Karakucak güreşte 'yaşayan efsane' ve 'yenilmezleri yenen adam' olarak ifade edilen Ahmet Ayık, 85 yaşına rağmen dinç ve sağlıklı yaşamıyla örnek oluyor. Ayık; hayatını değiştiren, olimpiyat ve dünya şampiyonlukları getiren güreşe başlamak için babasını zor ikna ettiğini, annesini ise hiç edemediğini anlattı.

Yaşayan efsane Ahmet Ayık'ın güreşe başlama hikayesi

Antalya'da yaşamını sürdüren Ahmet Ayık, başarılarla dolu hayatı ve hala spordan uzak kalmayan yaşam biçimiyle çevresine örnek oluyor. Her gün saat 06.00'da uyanan, kahvaltısını yaptıktan sonra en az yarım saat yürüyüş yapıp daha sonra denizde yüzen Ayık, beslenmesine de dikkat ediyor. Eti ayda 1-2 kez yiyen, ağırlıklı sebzeyle beslenmeyi tercih eden Ayık, un, şeker ve tuzdan da uzak duruyor.

Haberin Devamı

Çevresinde 'Yaşayan efsane' olarak anılan, birçok kez belgesellere konu olan Türkiye'nin yaşayan en eski karakucak güreşçisi Ayık, yaşamına çok sayıda başarı ve ödül sığdırdı. 15 yaşında başladığı güreşlerde 1964 Yaz Olimpiyatları'nda Tokyo'da gümüş ve 1968 Yaz Olimpiyatları'nda Meksika'da altın madalya kazandı. İki defa dünya (1965, 1967), 2 defa da Avrupa (1967, 1970) şampiyonu olan Ayık, baba tarafından Sultan Abdülaziz döneminde saray güreşçisi olan Karaoğlan'ın da torunu. Ayık, 'Yenilmez' diye bilinen Sovyet güreşçi Aleksandr Medved ve İranlı güreşçi Gulam Rıza Tahti'yi tuş ederek, tarihe de adını 'yenilmezleri yenen adam' olarak yazdırdı. Ahmet Ayık, profesyonel olarak 1970 yılında güreşi bıraktıktan sonra güreşle ilgili organizasyonlara destek verip, yeni sporcuların yetişmesine katkı sunuyor.

Haberin Devamı

BABASI GÜÇLÜKLE İKNA EDİLDİ, ANNE HEP İTİRAZ ETTİ

Güreşe Sivas'ın Doğanşar ilçesindeki Eskiköy'de başladığını anlatan Ayık, ailesinin başlarda sıcak bakmadığını söyledi. Babası Ömer Ayık'ın zor ikna edildiğini anlatan Ahmet Ayık, "Kendi yöremde başpehlivanlığa kadar yükseldim. Sonrasında askere gittim. Profesyonel olarak da askerde bu işe başladım. Köye dönünce babam bir daha şehir dışına çıkmama izin vermedi. Annem Fatma Ayık'ı ikna edemedik ama babamı zor ikna ettiler. Babamı çok zorladılar. 'Oğlun Türkiye şampiyonu, dünya şampiyonu olacak. Bayrağımızı göndere çektirecek iftihar etmez misin?' deyince babam ikna olmuştu" dedi.

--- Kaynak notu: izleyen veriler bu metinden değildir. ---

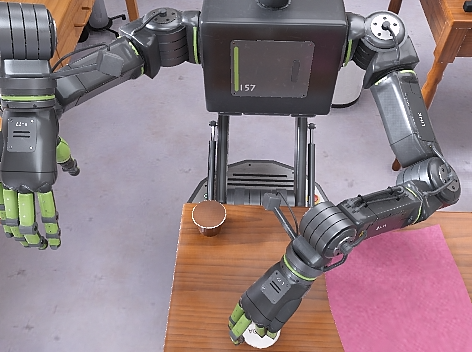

"3 BEYAZDAN UZAK DURUR, MUTLAKA DENİZDE YÜZERİM"

Sonrasında başlayan Türkiye ve dünya güreşlerindeki kariyeriyle ilgili de konuşan Ayık, "İngiltere'de dünya şampiyonu oldum. Aleksandr Medved'i yendim. 'Yenilmez adam' deniliyordu. Sonra başka birini çıkardılar karşıma. Meksika'da olimpiyat şampiyonu oldum. İranlı Tahti'yi de yendim" diye konuştu. 

Ayık, hala dinç bir bünyeye sahip olduğunu, takip gerektiren hiçbir hastalığı olmadığını da anlatarak şöyle konuştu:
"Mutlaka yüzerim. Birkaç tur yürüyüş yaparım. Gıdaya çok dikkat ederim. Sebze ağırlıklı besleniyorum. Kırmızı et çok sık yemem. Çok şükür ayaktayım. Uzun süre yürürüm. Eskiden 1 saatten fazla yürürdüm. Ancak şimdi hiç durmadan yarım saat yürüyebilirim. Şeker hayatımda yok. 3 beyaz yok."